JB revelou que, desde o lançamento da biografia de Belchior, coleta material inédito para a segunda edição do livro, que ele anseia que logo seja publicada. Abaixo, confira a conversa completa entre o Esquina e o jornalista JB sobre Belchior, seu livros e esta nova edição:
Esquina da Cultura: O álbum Alucinação, lançado originalmente em 1976, nas suas dez faixas, Belchior trouxe seus temas mais caros, como a violência, a solidão, sonhos desfeitos, o abandono, o desencontro amoroso e a necessidade do novo e da liberdade do individuo diante de uma sociedade e um estado massacrante. Como classificar a obra de Belchior. Era um artista descrente do convívio da sociedade em um estado opressor?

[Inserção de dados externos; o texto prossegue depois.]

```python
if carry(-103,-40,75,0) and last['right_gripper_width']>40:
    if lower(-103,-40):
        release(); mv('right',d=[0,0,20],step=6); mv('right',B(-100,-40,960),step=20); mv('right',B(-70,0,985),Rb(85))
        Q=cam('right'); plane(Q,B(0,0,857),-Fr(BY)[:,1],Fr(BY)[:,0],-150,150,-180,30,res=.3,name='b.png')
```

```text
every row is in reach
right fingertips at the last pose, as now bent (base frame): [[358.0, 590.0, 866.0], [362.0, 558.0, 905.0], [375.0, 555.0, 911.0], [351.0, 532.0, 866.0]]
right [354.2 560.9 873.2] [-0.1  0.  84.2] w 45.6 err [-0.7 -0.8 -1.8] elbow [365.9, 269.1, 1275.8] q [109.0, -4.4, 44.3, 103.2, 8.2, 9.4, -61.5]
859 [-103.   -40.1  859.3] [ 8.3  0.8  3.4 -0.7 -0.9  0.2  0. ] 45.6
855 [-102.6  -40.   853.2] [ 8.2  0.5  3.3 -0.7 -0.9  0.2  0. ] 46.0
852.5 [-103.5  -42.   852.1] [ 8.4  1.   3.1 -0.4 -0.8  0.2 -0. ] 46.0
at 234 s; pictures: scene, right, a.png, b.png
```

Jotabê Medeiros: Creio que era um artista dedicado a traficar, pela via da música popular, fragmentos da grande tradição literária brasileira e universal, estilhaços de questionamentos existenciais relacionados à cultura popular, ao mesmo tempo que propunha o debate sobre a identidade nacional. Na base disso, estava a atualização constante dos temas do cotidiano político e social, que por vezes parecem se sobrepor aos demais. Belchior era um homem do seu tempo, mas o seu tempo era o tempo filosófico, uma contemplação existencial.

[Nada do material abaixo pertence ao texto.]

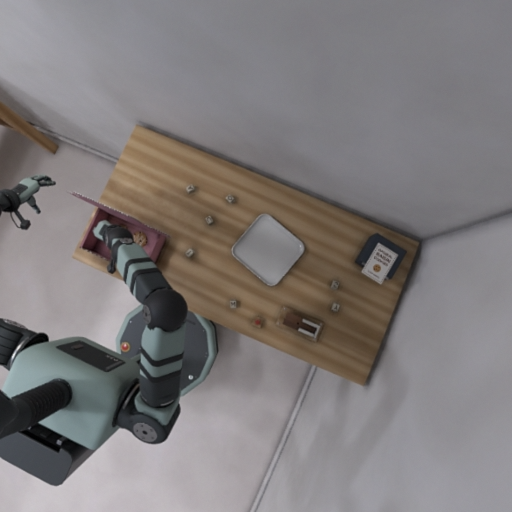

Esquina: A obra de Belchior tem uma dimensão política. Mas essa dimensão não acontece de forma explícita, presente nos artistas mais engajados da MPB, nos anos 1970. Por conta disso, sua obra política não ficou datada e fala muito dos tempos que estamos vivendo hoje na política. Você concorda?

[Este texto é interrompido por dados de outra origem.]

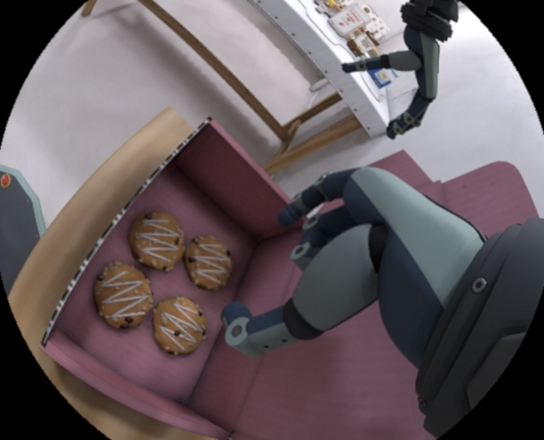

JB: Belchior foi sofisticado demais para a ação da censura, que não o compreendia mesmo quando o tesourava. É o caso, por exemplo, de canções como Populus, cujo substrato é o latim. Era refinado demais para um tempo tão monolítico. Mas ele foi muito político, talvez um dos mais políticos atores da cultura da MPB em sua época, abordando da Operação Condor à desaparição de inimigos políticos do regime em suas canções.
Esquina: O autoexílio de Belchior no seu próprio país foi em decorrência do seu temperamento outsider ou conta também nossa incapacidade de valorizar artistas do passado, que muitas vezes caem no esquecimento?
JB: Creio que há um manifesto no final da vida de Belchior, um manifesto feito de sua própria decisão de exilar-se da carreira, dos fãs e da família. É uma ruptura radical. Entretanto, ele não a defendeu artisticamente, em canções e versos, como fez em quase toda a trajetória. A inexistência (ou o sumiço) daquilo que produziu durante 10 anos de desaparecimento não permite concluir o que ele pretendeu, mas é como o silêncio de Marcel Duchamp: a ideia é questionar o ruído constante. No caso de Belchior, a intenção foi romper com os grilhões da produtividade imposta, da panaceia social.
Esquina: Quando Alucinação foi lançado em 1976, o crítico Sérgio Cabral classificou o disco de "Desperdício de talento". Como foi a recepção desse disco na época. E por que ele é considerado a obra máxima do cantor Belchior. Como você enxerga esse álbum na discografia do artista?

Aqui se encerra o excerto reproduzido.